Powerful computers that digest data quickly use teams of processors to perform multiple calculations at the same time. But processors require space and energy, two things in short supply onboard satellites tailored for maximum efficiency.
“We’re talking about satellites that are tens of centimeters in size. We may be able to outfit those satellites with computers strong enough to process data in-situ, but that data processing capability often takes up resources that could be used to support a stronger instrument array,” said Yamaguchi.
In addition, while Earth’s atmosphere shields computers on its surface from most cosmic radiation, computers in space don’t have that same protection. A particularly powerful burst of radiation could impact a computer’s ability to process data accurately or even destroy it completely.
“If that happens, and the satellite can no longer process or relay data, then you’re flying a very expensive brick. Even computers small enough to fit practically onboard compact satellites and powerful enough to process data in-situ may still be too vulnerable to radiation for use in space,” said Yamaguchi.
SMARTIE would solve these problems by distributing readily available computer components across a compact, flexible architecture, which would then fold into a single package only 16 mm long, 22 mm wide, and 6 mm high. These components would include an off-the-shelf multi-core processor, a graphics processing unit (GPU), and non-volatile Magnetoresistive Random Access Memory (MRAM) memory units, with a system controller providing adaptive redundancy to ensure gathered data isn’t lost if the system suddenly loses power.
“These are standard pieces of computer hardware, but when we bring them together within this folded structure, we create a system that consumes less energy, takes up less space, helps insulate SMARTIE from radiation, and even makes it less likely that radiation will even collide with SMARTIE in the first place,” said Yamaguchi.

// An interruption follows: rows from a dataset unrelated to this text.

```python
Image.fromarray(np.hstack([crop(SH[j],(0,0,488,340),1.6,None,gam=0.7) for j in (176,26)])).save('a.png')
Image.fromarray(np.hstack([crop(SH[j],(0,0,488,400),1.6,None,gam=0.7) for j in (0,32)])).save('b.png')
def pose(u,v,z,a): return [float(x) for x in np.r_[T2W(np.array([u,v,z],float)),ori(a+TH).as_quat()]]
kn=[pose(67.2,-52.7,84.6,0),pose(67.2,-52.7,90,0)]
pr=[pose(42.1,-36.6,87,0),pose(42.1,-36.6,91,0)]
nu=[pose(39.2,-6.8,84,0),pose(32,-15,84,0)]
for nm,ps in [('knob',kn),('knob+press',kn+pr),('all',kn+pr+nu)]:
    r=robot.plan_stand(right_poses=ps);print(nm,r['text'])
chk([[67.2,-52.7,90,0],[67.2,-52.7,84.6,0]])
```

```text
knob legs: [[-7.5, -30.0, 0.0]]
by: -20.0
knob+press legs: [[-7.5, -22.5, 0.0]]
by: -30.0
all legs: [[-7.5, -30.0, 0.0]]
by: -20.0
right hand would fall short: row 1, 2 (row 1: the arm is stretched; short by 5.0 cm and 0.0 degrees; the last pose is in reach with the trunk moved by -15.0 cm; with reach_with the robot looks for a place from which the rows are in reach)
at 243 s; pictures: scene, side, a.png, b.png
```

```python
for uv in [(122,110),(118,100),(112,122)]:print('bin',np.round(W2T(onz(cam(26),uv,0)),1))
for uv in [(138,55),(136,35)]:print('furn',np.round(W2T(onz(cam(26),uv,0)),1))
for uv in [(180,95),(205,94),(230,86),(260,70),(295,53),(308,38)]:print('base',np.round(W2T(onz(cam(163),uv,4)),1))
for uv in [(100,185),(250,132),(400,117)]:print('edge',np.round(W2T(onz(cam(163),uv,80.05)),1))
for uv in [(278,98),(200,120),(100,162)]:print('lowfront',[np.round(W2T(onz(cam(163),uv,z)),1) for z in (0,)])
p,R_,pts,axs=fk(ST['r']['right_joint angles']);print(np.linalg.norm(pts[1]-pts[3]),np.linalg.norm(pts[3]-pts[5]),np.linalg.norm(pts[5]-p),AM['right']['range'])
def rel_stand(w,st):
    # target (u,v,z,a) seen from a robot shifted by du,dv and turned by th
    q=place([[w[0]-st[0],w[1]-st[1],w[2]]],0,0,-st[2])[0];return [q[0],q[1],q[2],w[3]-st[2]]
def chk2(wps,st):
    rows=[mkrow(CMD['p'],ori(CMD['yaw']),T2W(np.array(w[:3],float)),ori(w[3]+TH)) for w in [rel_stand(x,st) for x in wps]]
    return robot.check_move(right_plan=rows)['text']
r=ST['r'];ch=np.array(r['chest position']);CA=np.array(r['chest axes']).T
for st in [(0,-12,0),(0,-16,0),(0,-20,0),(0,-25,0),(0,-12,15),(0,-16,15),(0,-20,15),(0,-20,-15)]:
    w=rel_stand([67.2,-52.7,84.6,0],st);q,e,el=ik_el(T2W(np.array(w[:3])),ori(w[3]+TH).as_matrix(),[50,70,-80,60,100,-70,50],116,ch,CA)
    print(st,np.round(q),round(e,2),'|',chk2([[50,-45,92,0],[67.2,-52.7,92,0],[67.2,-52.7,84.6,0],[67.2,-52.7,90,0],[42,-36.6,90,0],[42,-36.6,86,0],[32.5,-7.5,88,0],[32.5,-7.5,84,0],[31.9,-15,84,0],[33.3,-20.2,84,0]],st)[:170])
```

A wide variety of scientific missions dedicated to gathering data with space-based remote sensors would benefit from a computer like SMARTIE. In particular, researchers developing SMart Ice Cloud Sensing (SMICES) an instrument that would help improve climate and weather models – are interested in using the technology to support their goal of measuring ice crystals in high-altitude clouds.
“The ice crystals we want to measure are best characterized using radar within the 239 GHz range, but that requires a pretty energy intensive radar apparatus. We want to run advanced AI algorithms that would only turn on the radar when necessary. For a program that complicated, we’ll need to use something as powerful and compact as SMARTIE,” said William Deal, Principal Investigator (PI) for SMICES.
ESTO leverages NASA resources to help researchers in academia and industry transform promising technology concepts into field-ready products. Both SMARTIE and SMICES receive ESTO support; SMARTIE from ESTO’s Advanced Component Technology (ACT) program and SMICES from ESTO’s Instrumentation Incubator Program (IIP).
“Advancing technologies that will help us learn more about Earth systems means empowering researchers to develop a full suite of tools, from information systems to components to fully-functioning instruments. Our programs collaborate to make sure our PIs have access to the latest science related to their projects,” said Amber Emory, ESTO’s ACT Program Manager.
Yamaguchi is excited to see other scientists explore the possibility of incorporating SMARTIE into their instruments. Enabling researchers to accomplish their scientific objectives is, after all, what motivates his team to develop this novel component.
“We have to support one another. Every incremental step forward lays the foundation for future groundbreaking discoveries, and we hope SMARTIE will eventually become a cornerstone of that foundation,” said Yamaguchi.